Russian athlete (born 1964)

Rima Akberdinovna Batalova (Рима Акбердиновна Баталова, born 1 January 1964) is a Russian politician. She was formerly a Paralympian athlete competing mainly in category T12 middle-distance events. Since 2011, she has been a member of the State Duma on the United Russia party list.

==Biography==
Batalova has competed in six Paralympics, she first competed as part of the Soviet Union team in the 1988 Summer Paralympics where she won golds in the 1500m and 200m and a bronze in the 300m. In barcelona in 1992 competing as part of the Unified team she won a further four gold medals in the 200m, 400m, 800m and 1500m as well as silver in the 100m and finishing outside the medals in the 300m. In her next two in 1996 and 2000 she was undefeated, winning 7 gold medals in total including defending her 800m and 1500m titles. In 2004 and 2008 she only competed in the 800m and 1500m but was unable to achieve the same glory with just a silver and bronze in 2004 and nothing in 2008 bringing her tally to 13 gold, 2 silver and 2 bronze.
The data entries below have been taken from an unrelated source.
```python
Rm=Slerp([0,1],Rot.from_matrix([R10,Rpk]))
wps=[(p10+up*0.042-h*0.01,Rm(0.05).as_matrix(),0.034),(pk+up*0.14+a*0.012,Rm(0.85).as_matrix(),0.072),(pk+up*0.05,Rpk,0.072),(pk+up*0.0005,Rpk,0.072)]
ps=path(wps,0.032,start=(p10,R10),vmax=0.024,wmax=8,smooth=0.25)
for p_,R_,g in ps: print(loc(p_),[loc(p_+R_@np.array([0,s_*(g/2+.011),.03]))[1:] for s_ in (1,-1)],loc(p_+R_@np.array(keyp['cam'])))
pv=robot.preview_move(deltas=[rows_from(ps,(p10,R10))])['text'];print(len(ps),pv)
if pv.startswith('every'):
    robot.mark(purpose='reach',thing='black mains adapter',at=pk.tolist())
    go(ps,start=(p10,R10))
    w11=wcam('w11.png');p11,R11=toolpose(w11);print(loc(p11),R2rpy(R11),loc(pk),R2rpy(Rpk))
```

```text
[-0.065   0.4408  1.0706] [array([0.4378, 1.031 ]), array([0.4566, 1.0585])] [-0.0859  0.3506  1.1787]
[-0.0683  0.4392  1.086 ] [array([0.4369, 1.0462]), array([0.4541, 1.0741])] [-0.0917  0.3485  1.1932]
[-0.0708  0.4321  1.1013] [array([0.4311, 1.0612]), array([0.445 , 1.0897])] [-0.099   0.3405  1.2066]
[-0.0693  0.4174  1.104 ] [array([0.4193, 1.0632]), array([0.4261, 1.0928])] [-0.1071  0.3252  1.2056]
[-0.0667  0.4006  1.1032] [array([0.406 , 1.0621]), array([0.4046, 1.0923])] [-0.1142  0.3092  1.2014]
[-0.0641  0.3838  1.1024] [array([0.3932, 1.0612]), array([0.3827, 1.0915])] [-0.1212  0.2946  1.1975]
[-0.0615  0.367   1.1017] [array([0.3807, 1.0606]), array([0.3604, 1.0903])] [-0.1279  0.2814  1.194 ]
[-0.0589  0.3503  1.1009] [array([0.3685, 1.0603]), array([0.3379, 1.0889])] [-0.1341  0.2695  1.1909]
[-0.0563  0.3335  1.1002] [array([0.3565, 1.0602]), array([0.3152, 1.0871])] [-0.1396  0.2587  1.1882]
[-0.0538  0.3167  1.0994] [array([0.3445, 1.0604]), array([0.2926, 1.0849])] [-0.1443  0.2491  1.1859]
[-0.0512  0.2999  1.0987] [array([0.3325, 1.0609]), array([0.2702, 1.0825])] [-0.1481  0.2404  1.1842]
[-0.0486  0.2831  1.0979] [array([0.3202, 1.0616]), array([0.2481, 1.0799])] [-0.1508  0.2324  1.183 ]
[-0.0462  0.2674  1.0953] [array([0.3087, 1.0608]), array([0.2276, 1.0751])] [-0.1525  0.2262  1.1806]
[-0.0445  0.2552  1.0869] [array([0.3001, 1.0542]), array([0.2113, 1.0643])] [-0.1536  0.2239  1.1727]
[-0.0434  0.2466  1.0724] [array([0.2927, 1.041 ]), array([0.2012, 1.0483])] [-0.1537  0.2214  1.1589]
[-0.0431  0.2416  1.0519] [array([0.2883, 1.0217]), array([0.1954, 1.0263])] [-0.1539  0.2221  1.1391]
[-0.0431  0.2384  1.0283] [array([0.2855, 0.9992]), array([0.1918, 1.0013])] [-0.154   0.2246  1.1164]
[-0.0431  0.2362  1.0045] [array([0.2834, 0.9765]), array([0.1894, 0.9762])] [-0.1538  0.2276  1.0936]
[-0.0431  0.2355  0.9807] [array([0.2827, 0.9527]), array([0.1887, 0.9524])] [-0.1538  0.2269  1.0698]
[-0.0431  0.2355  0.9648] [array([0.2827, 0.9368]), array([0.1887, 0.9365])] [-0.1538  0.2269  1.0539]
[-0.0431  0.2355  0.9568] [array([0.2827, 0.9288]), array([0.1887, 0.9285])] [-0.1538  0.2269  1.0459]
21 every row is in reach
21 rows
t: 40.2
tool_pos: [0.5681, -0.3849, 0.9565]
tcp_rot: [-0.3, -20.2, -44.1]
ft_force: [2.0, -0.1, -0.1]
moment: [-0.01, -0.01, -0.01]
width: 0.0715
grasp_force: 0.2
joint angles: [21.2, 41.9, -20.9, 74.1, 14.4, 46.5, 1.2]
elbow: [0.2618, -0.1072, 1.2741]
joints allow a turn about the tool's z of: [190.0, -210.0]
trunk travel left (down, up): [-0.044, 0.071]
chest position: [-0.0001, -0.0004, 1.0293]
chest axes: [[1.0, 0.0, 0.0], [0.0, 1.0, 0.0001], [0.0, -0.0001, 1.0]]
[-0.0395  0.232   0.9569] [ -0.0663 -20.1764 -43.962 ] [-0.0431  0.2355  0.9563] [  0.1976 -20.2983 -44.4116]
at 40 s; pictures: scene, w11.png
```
She was elected to the State Duma in 2016. In 2021, Alexander Sidyakin lost his deputy mandate to Batalova.

Legislative activity

From 2016 to 2021, during her term as a deputy of the State Duma of the 7th convocation, she co-authored 152 legislative initiatives and amendments to draft federal laws.

On 14 November 2023, during the plenary session on the draft law “On a Fair Price” No. 374521-8 (concerning the indication of price per 1 kg of goods), she initiated the refusal of the United Russia faction to vote on the issue, shouting “We are not voting” (timestamp 03:02:49 in the session recording) and leaving the hall, as a result of which the bill was not adopted due to lack of a quorum.

=== Sanctions ===
Batalova was sanctioned by the UK government in 2022 in relation to the Russo-Ukrainian War.

She is one of the members of the State Duma the United States Treasury sanctioned on 24 March 2022 in response to the 2022 Russian invasion of Ukraine.

=== Family ===
Married, has a daughter and two granddaughters.